To put it another way, with most products an ad team would immerse themselves in the experience of using and understanding what they would be promoting. But with cars, they have become such a staple of life that we forget what a powerfully motivating factor "car freedom" can be.

Show A Little Understanding

Detroit remains in turmoil. GM is emerging from bankruptcy, but struggling to communicate its value. Chrysler has one foot out the door and has still not found its voice. Ford, despite its successes of late, is still tied to the fate of the others through is supply chain needs. With such uncertainty, maybe it's time to regroup and not push lifestyle (I Jeep? Please!) and feature messages (Just shut up already, Howie!) and start speaking to the heart again.

It's ironic that Ford would be leading the way on this, considering it was Henry Ford's simple message of freedom for the average man that first positioned the car to the masses. I mentioned that one campaign comes close to what I'm speaking of and their latest ads do a passingly good job of capturing the emotions I described. A car is my space, as valuable as any room in my house. And it's intrinsically tied to my identity. These ads capture a bit of the sense of identity people find in their cars, while still talking features.

But let's not stop here. Let's move the needle on emotion and tie into the need to buy a car. This isn't an option. This is a necessity. Let's see more communication of what freedom really means and a little less of insufferably beautiful people with wind in their hair. This is life or death people. After all, if you avoid buying that next car you could end up like Bob, sitting at home, bumming rides from people. And that would be a terrible fate. (Feel free to use that in your next commercial, guys.

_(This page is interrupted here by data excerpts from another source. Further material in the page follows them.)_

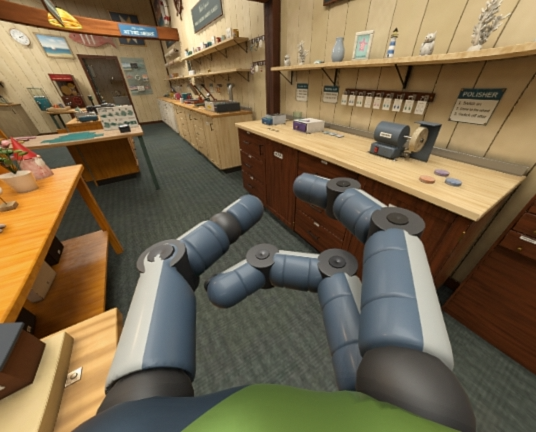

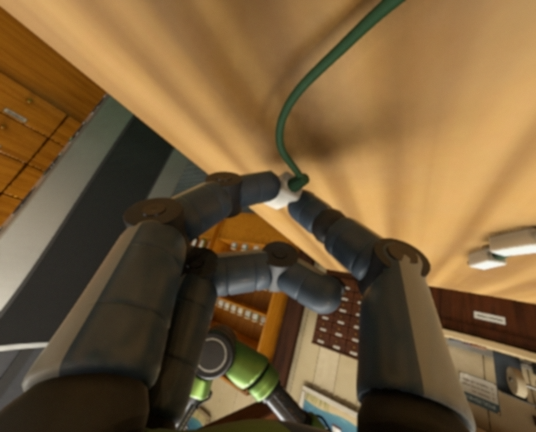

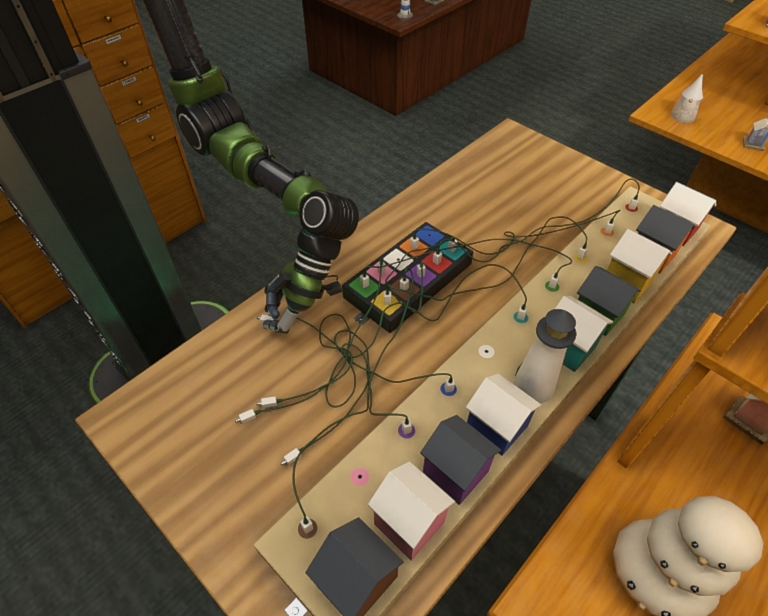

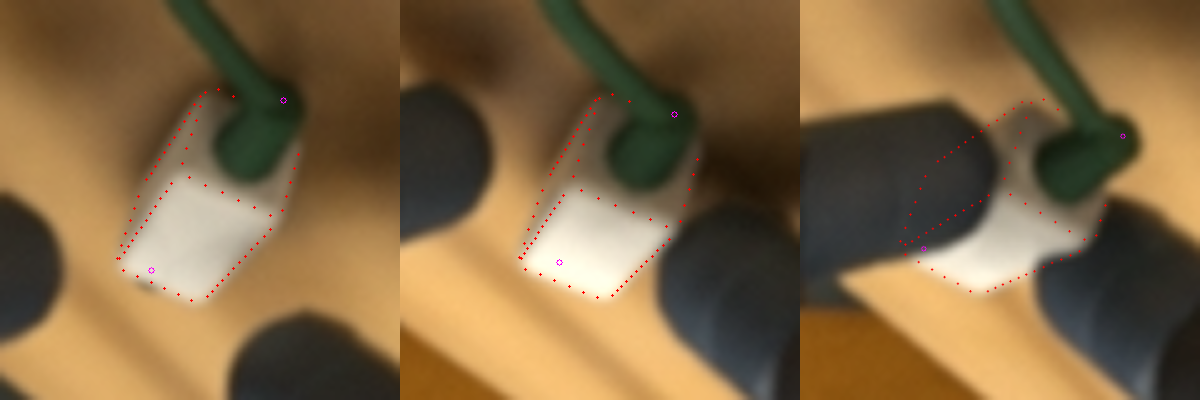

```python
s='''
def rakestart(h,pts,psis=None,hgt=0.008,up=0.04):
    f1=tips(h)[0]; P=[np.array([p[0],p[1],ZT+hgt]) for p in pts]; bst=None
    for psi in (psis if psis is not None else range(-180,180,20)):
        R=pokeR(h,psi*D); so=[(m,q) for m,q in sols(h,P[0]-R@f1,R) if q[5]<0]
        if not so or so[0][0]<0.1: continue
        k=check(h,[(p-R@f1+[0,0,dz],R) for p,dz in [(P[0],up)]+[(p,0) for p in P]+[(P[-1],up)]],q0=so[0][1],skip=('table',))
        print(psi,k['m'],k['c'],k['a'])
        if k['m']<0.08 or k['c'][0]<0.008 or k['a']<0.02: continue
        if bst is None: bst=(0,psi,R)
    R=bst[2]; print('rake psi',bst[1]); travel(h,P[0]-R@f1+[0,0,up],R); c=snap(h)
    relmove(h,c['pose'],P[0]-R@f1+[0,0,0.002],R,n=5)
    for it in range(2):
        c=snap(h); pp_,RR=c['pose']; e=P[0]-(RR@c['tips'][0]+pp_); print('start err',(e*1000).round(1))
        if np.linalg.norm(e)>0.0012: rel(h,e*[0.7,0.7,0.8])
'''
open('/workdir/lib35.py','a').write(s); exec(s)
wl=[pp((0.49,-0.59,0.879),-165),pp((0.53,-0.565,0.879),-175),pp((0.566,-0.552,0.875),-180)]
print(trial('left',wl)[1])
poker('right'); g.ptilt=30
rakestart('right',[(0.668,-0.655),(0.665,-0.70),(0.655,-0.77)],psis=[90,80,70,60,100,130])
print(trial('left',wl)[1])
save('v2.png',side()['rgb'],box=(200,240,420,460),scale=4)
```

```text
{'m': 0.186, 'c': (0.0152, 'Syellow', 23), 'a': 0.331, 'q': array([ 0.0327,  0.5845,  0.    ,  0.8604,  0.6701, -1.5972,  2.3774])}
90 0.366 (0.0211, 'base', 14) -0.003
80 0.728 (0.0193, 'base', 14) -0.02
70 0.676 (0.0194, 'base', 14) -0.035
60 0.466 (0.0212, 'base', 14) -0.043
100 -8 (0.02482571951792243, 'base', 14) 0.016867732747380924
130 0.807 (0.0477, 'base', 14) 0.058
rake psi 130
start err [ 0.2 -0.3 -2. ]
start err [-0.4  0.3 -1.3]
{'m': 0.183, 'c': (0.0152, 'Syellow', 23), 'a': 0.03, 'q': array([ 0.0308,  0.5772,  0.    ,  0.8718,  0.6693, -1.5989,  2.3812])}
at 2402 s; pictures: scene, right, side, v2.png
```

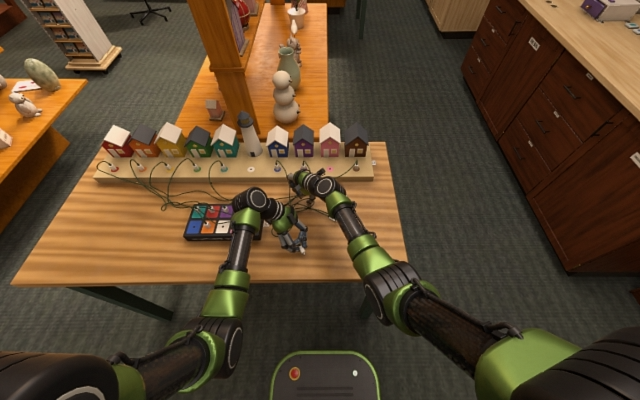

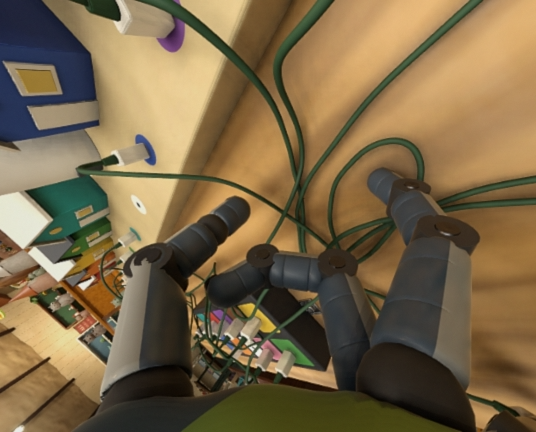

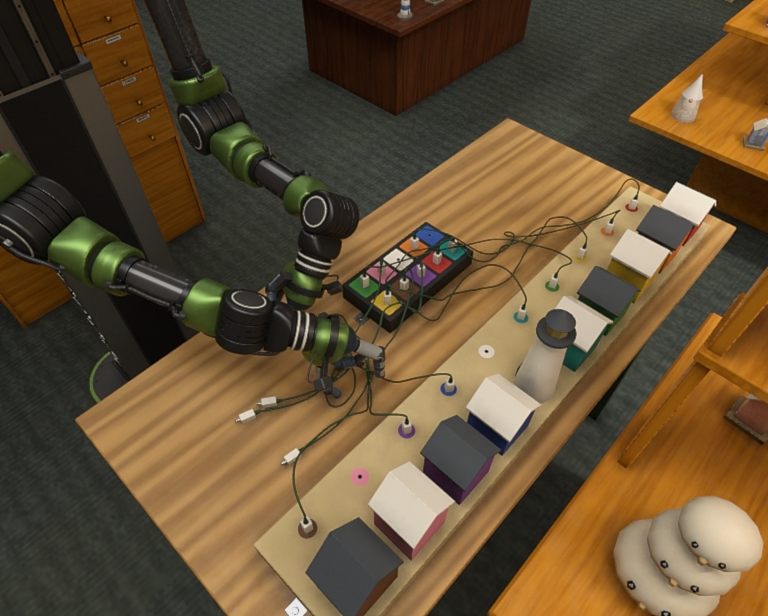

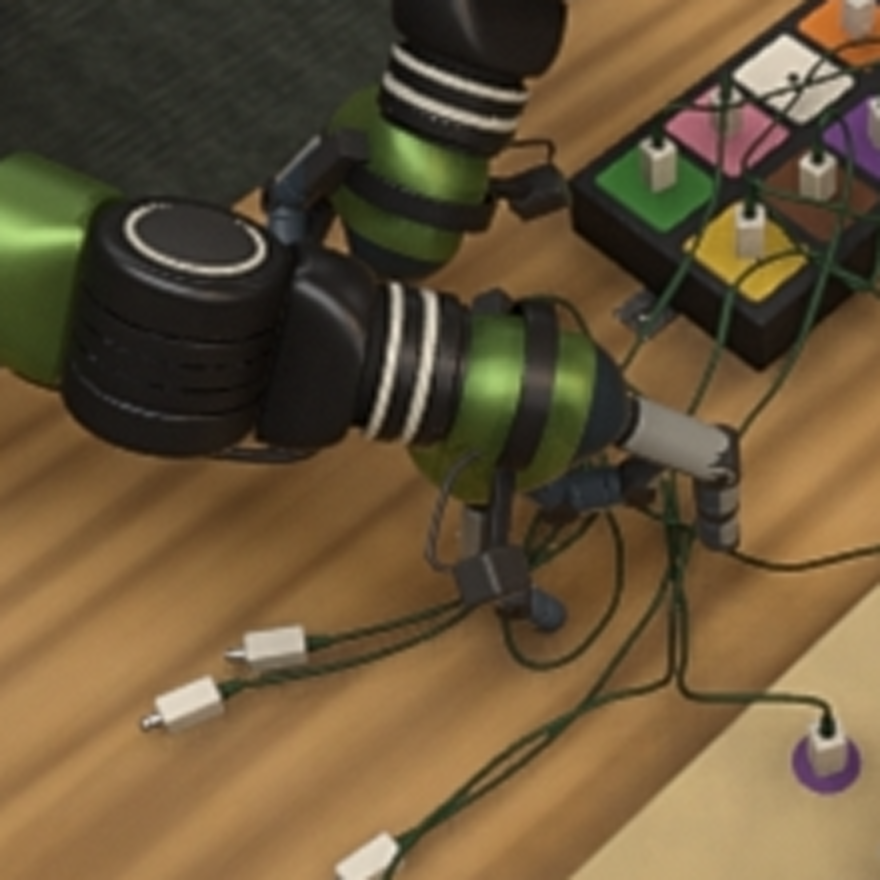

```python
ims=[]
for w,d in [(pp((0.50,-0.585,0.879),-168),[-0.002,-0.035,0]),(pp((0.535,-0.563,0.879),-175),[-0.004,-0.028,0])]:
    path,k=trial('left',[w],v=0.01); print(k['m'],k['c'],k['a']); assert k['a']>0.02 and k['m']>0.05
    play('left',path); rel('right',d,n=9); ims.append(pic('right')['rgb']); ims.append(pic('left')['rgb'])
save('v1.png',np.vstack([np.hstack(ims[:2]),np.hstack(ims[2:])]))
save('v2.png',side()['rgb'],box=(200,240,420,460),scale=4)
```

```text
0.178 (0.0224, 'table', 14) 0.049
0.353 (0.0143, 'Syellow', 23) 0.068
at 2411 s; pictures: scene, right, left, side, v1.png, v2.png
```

I need cash to buy a new car anyway.)

Is It The Creative Or The Promotion

Have you seen the horrors that comprise the Boost Mobile ad campaign?

People eating sandwiches off of dead peopleA woman with long armpit hairPigs eating pork. These are some pretty darn disgusting ads that 180LA is churning out. And targeting aside (yes, we know you have to be all "edgy" for the young'uns) they do nothing to attract people to the brand. They shock. End of story.

Yet customers are flocking to the product. According to Adweek, they added 1 million new customers in 2009 and now Boost is planning their first Super Bowl spot. Oh, happy day!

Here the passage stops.